Algumas crianças ainda participam das oficinas de dança, canto e percussão oferecidas pela band´Erê, outro projeto de educação do Ilê Aiyê que funciona na Senzala do Barro Preto e que corre o risco de ser interrompido caso o leilão do imóvel aconteça de fato.
Carnaval 2021, que seria fonte de renda, está cercado de incerteza
Enquanto busca todos os meios possíveis para negociar o pagamento da dívida trabalhista e manter sua sede, outra preocupação do Ilê Aiyê é o Carnaval. Com turnês canceladas e sem iniciar as vendas das fantasias, o presidente do bloco informa que ainda há muitas incertezas em relação ao desfile de 2021.

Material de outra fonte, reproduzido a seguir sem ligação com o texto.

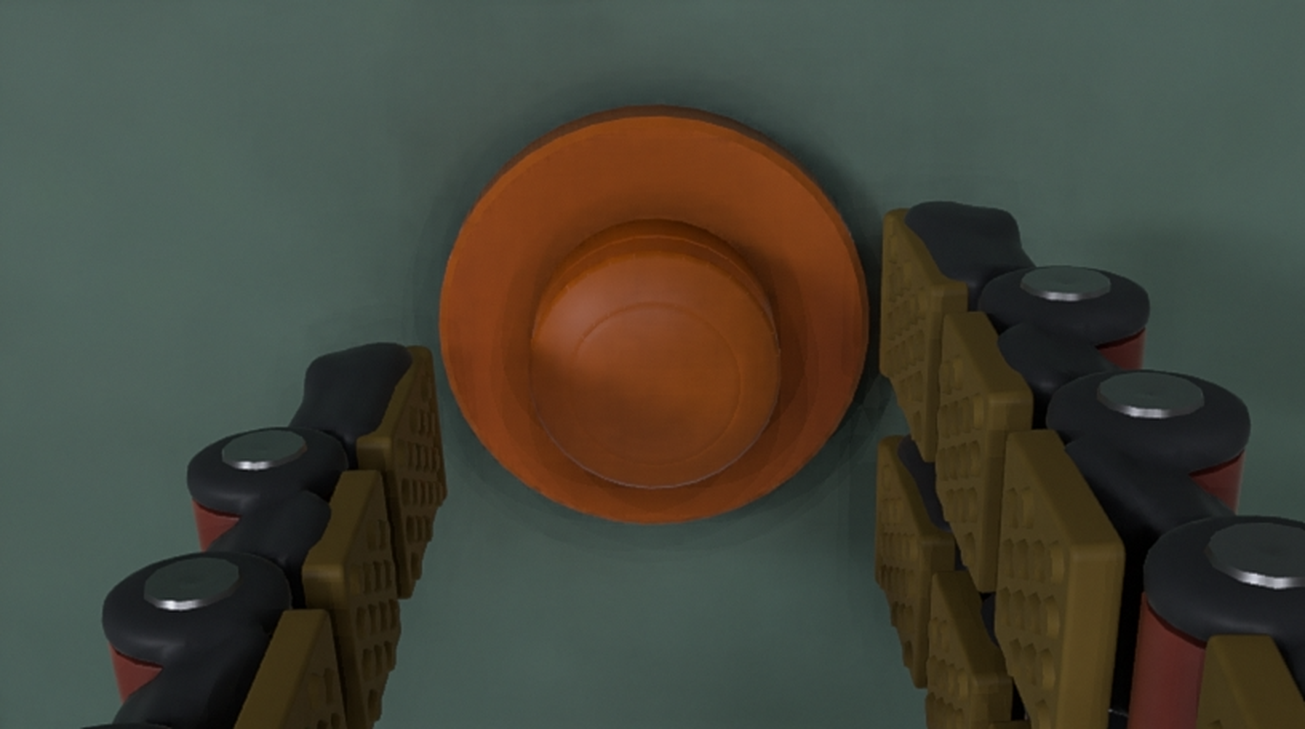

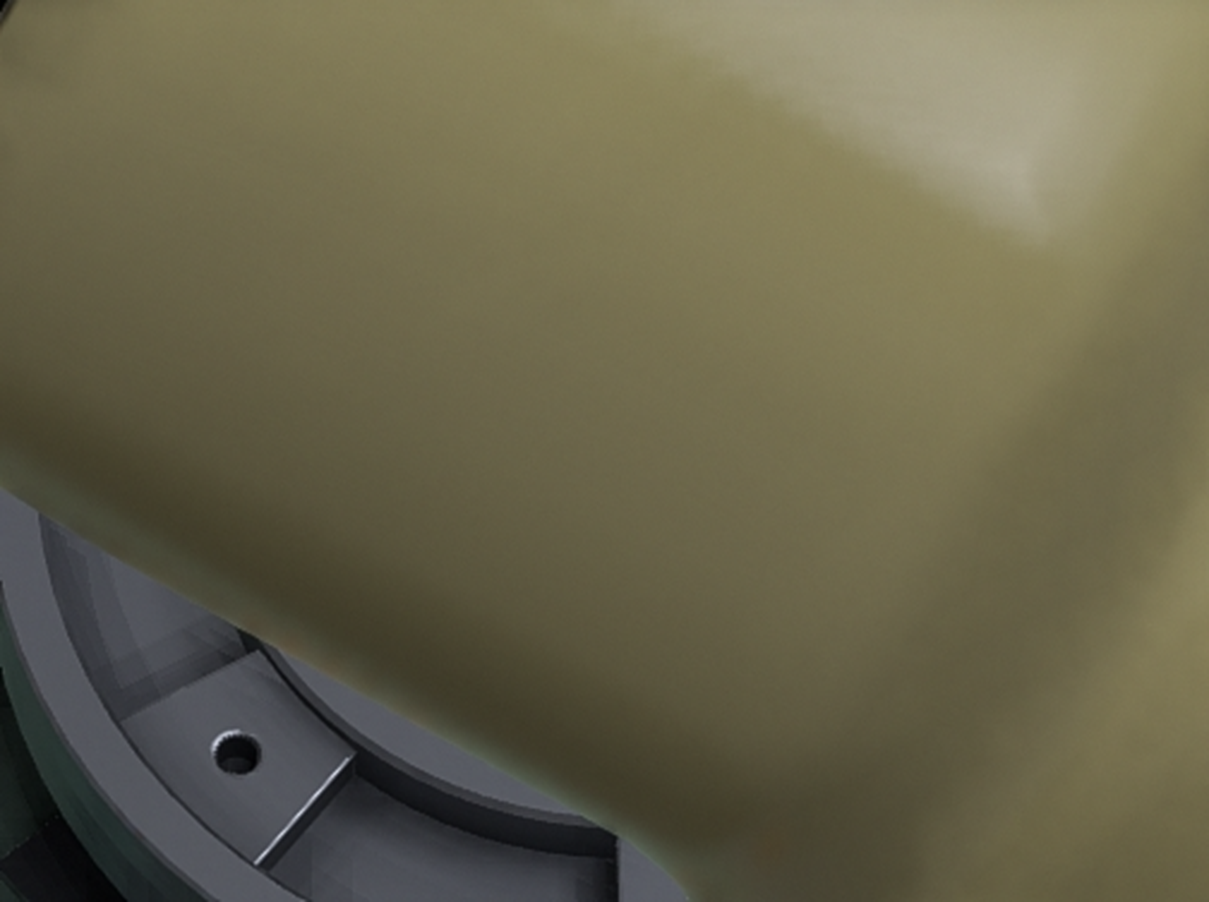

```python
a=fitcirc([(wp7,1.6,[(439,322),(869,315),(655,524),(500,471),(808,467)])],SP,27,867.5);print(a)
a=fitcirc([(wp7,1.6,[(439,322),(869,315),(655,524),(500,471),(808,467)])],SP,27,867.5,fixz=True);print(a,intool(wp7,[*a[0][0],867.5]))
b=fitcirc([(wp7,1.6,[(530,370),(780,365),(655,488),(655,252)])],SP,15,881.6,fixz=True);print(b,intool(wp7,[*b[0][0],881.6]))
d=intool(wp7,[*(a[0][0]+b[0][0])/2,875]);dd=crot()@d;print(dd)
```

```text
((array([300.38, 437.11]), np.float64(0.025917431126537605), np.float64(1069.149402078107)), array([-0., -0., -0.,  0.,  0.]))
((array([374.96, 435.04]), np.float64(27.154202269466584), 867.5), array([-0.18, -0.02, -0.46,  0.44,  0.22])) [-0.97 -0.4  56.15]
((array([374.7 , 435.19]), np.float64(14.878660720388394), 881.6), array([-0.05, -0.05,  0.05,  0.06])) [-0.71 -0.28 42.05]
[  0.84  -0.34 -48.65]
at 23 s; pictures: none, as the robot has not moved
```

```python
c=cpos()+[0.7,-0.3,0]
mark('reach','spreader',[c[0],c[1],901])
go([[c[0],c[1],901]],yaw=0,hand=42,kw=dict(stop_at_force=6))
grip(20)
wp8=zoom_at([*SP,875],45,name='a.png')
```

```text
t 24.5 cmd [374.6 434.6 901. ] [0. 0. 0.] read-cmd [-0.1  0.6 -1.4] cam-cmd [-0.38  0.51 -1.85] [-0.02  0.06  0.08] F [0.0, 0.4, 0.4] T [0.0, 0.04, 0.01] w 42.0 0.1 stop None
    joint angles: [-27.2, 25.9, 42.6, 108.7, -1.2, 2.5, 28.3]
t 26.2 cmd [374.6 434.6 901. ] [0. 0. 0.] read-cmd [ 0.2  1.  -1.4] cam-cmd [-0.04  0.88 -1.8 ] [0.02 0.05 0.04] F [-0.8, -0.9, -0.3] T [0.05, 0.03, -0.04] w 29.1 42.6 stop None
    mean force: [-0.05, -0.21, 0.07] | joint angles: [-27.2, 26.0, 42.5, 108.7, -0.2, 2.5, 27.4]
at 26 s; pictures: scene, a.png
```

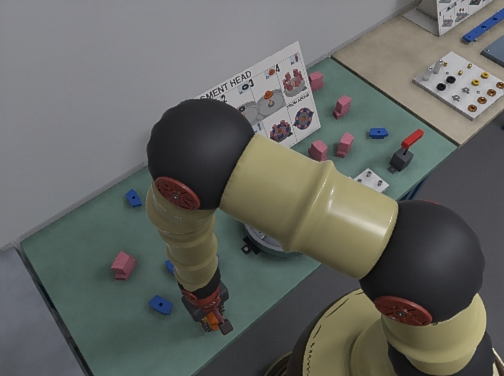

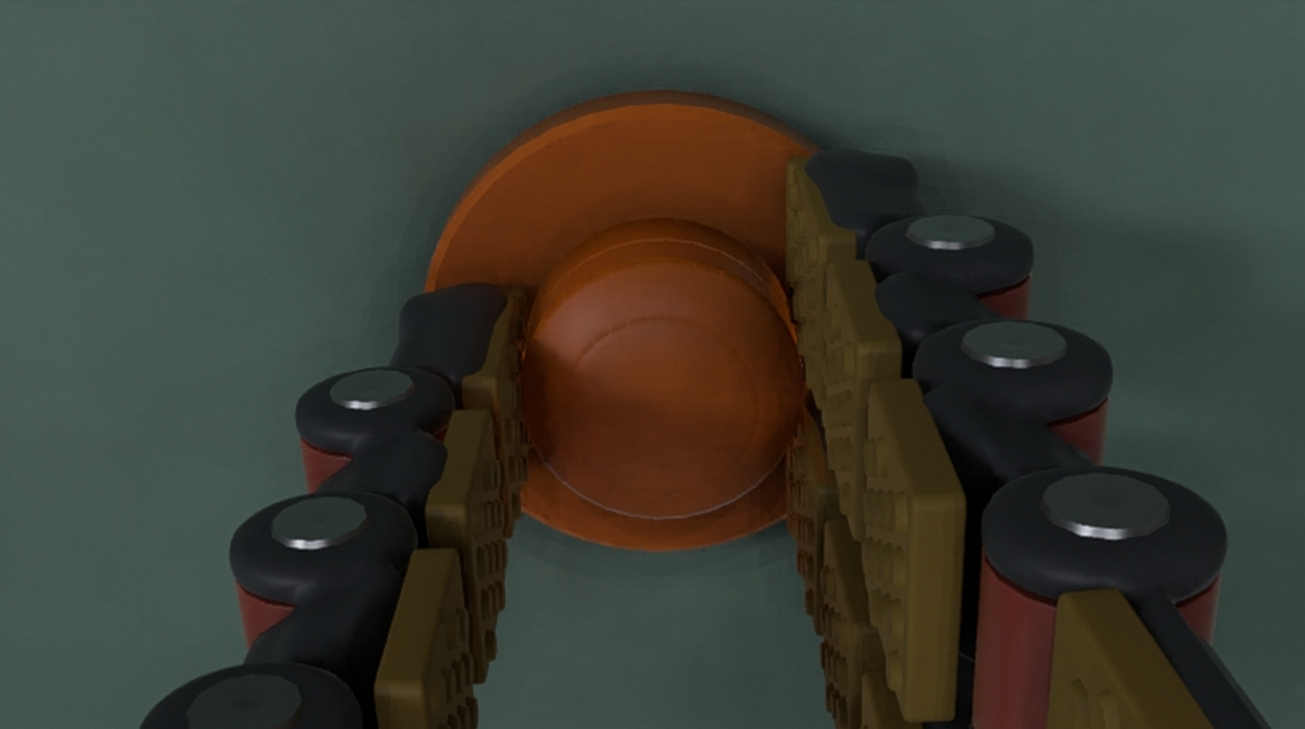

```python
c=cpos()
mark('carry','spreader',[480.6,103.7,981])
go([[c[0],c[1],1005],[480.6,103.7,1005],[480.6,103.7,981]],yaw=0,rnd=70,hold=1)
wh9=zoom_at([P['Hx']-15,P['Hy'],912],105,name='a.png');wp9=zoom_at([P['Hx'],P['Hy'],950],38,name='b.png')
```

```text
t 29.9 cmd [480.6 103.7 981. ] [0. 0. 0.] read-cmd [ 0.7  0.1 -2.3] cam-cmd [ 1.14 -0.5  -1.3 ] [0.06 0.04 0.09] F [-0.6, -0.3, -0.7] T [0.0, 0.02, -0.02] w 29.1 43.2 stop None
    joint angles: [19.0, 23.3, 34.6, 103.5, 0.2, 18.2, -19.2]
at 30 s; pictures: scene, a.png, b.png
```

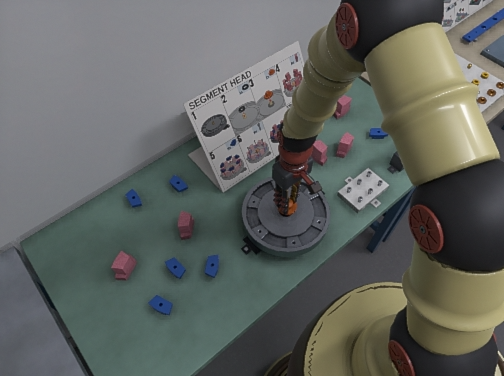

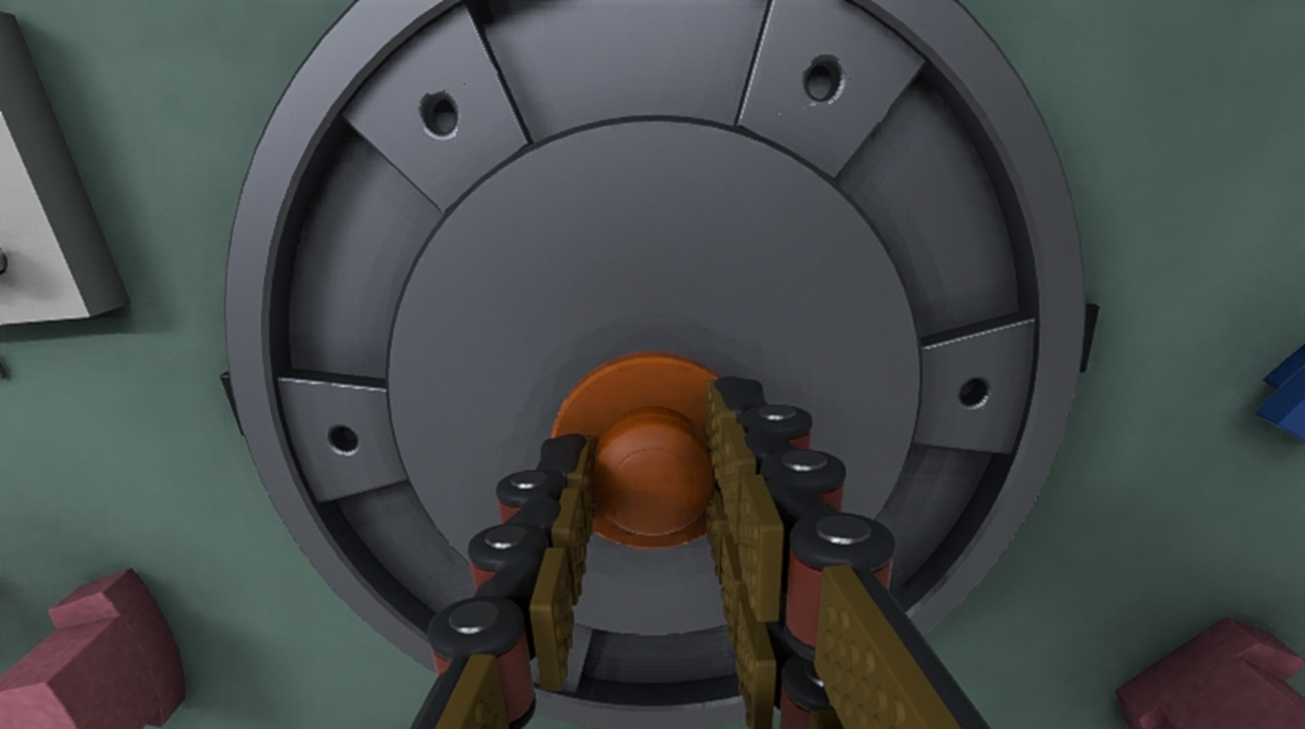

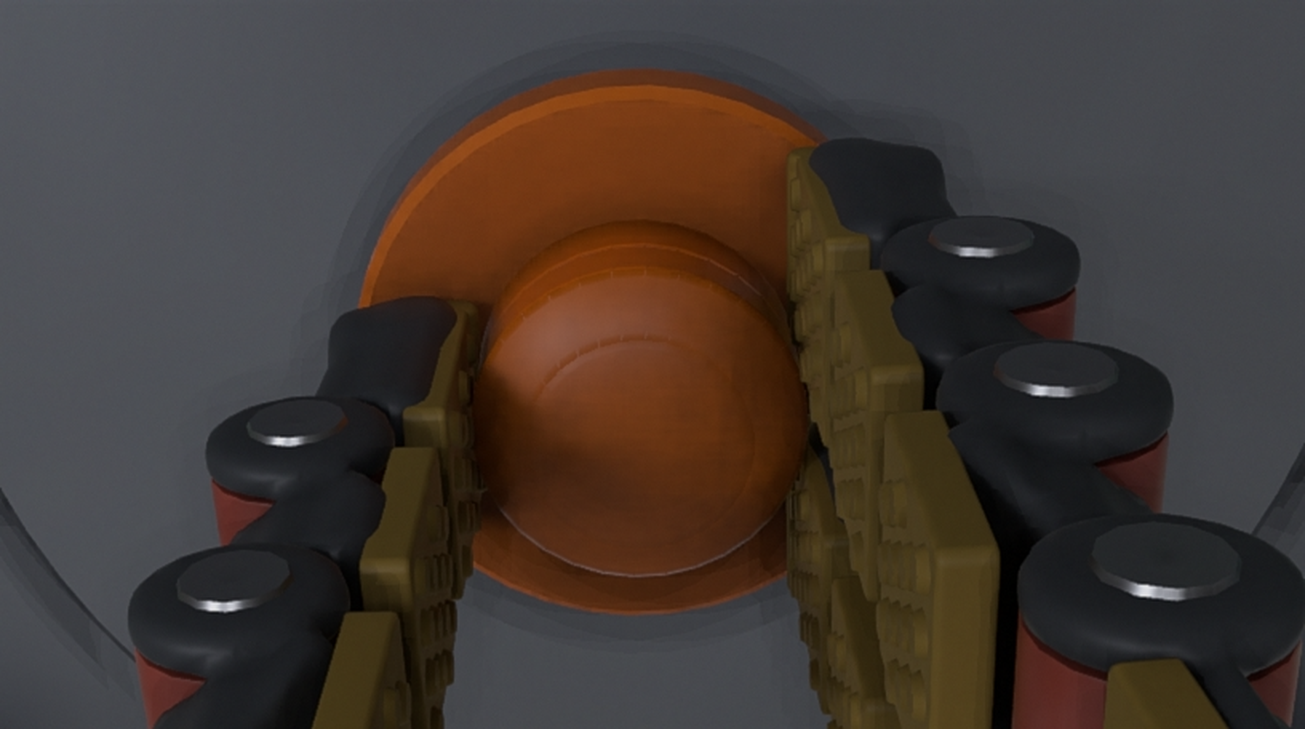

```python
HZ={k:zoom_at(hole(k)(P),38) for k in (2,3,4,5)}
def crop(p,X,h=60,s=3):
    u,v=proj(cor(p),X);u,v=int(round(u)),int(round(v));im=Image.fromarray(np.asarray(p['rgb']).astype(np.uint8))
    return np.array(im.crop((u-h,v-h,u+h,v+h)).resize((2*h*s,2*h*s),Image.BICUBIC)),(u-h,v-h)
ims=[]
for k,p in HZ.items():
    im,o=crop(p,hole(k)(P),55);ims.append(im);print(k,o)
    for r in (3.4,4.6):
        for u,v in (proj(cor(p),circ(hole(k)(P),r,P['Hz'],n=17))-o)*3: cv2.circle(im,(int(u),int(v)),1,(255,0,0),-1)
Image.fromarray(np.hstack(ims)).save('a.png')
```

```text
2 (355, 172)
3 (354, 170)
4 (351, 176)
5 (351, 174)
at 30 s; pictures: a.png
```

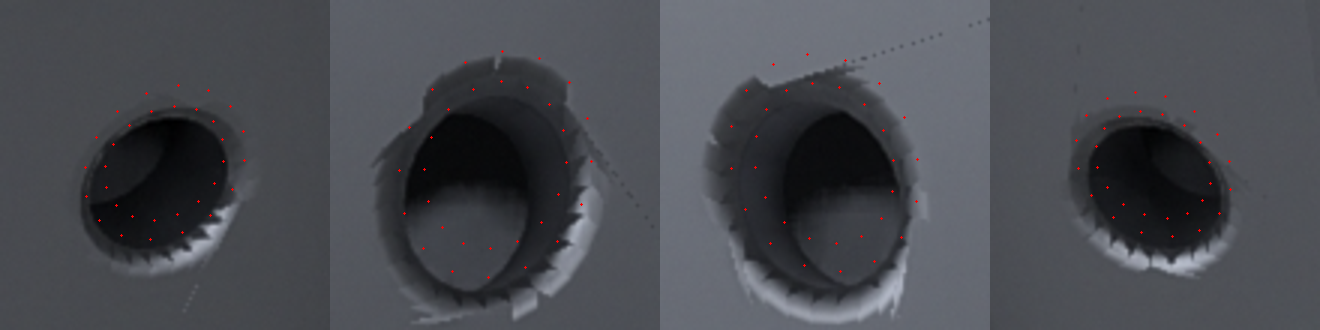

"Além da falta de vacina contra essa doença, os blocos afro enfrentam as dificuldades financeiras. É muito difícil encontrar patrocinadores. As grandes empresas investem dinheiro para trazer artistas de fora da Bahia para o Carnaval, mas não apoiam as entidades que realizam projetos sociais o ano inteiro, que promovem a educação e geram empregos", reclama.
O tema previsto para 2021 é uma homenagem ao bairro da Liberdade e as diversas manifestações culturais da comunidade.
"Queremos homenagear o carnaval da Liberdade, os diversos blocos que existiam aqui nos anos 1970, escolas de samba, afoxés, blocos de trabalhadores da estiva, festas organizadas pelos comerciantes da própria comunidade. Queremos destacar essas pessoas e essa movimentação cultural que sempre foi forte aqui na Liberdade e região", detalha Vovô.
Se depender de Mãe Hildelice Benta, os deuses do candomblé serão sempre acionados para a proteção ao Ilê Aiyê e aos projetos do bloco. "Temos rezado muito, pedido aos voduns [entidades do candomblé] que clareiem, que abram os caminhos para que alguém ajude. Que tudo se acerte". A iyalorixá tem fé: "Esse Ilê de luz vai continuar brilhante".